[leetcode] Two Sum

Given an array of integers, find two numbers such that they add up to a specific target number.

The function twoSum should return indices of the two numbers such that they add up to the target, where index1 must be less than index2. Please note that your returned answers (both index1 and index2) are not zero-based.

You may assume that each input would have exactly one solution.
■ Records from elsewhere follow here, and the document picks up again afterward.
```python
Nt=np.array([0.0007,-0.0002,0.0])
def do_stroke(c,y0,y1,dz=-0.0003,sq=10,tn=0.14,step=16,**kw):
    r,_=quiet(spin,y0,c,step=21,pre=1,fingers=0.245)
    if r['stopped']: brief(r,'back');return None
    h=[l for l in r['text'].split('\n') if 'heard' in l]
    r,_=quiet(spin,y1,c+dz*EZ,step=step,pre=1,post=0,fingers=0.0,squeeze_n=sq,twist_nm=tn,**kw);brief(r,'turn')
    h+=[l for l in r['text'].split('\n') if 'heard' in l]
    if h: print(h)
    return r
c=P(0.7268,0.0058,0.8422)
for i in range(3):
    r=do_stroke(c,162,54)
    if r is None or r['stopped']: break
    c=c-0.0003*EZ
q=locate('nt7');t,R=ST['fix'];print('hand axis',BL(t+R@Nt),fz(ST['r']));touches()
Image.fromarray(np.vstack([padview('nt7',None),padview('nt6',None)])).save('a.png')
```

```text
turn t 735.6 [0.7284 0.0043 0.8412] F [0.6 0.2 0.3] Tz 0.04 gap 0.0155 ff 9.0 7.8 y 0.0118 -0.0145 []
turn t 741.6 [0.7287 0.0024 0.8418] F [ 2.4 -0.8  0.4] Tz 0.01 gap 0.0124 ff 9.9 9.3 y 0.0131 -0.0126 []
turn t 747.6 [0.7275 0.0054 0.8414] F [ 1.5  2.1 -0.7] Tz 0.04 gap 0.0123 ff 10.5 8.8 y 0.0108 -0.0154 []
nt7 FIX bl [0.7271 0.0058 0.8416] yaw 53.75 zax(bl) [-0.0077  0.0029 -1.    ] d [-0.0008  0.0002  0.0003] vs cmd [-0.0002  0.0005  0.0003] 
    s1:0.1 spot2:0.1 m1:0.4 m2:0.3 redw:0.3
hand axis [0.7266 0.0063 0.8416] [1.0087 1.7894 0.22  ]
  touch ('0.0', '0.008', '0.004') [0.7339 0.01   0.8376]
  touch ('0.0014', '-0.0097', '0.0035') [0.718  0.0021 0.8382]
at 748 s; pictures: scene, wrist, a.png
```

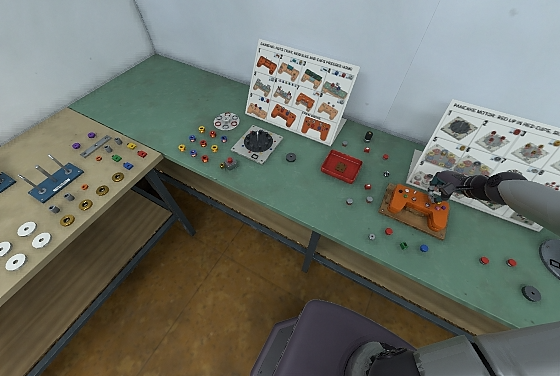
Input: numbers={2, 7, 11, 15}, target=9
Output: index1=1, index2=2

（超时）暴力求解方法：

	public int[] twosum(int[]numbers, int target){
		int[] result=new int[2];
		int len=numbers.length;
		int sum;
		
		for(int i=0;i<len-1;i++){
			for(int j=i+1;j<len;j++){
				sum=numbers[i]+numbers[j];
				if(sum==target){
					result[0]=i+1;
					result[1]=j+1;
				}
			}
		}
		return result;
		
	}

利用Hashmap，首先遍历数组，将numbers[index]=value, 存入hashmap<value,index>；然后遍历数组，在hashmap中寻找对应的值。

public class Solution {
    public int[] twoSum(int[] numbers, int target) {
		int[] result=new int[2];
		int len=numbers.length;
		Map<Integer, Integer> map = new HashMap<Integer, Integer>();
		
		for(int i=0;i<len;i++){
			map.put(numbers[i], i);
		}
		
		for(int one=0;one<len;one++){
			Integer two=map.get(target-numbers[one]);		
			if(two!=null && one<two){
					result[0]=one+1;
					result[1]=two+1;
				}
			}
		return result;
    }
}

In addtion:

Map<Integer,Integer> map=new HashMap<Integer,Integer>(); //新建map

map.put(numbers[i],i) // put(key,value) 存入键值

map.get(numbers[i]); //get(key)取值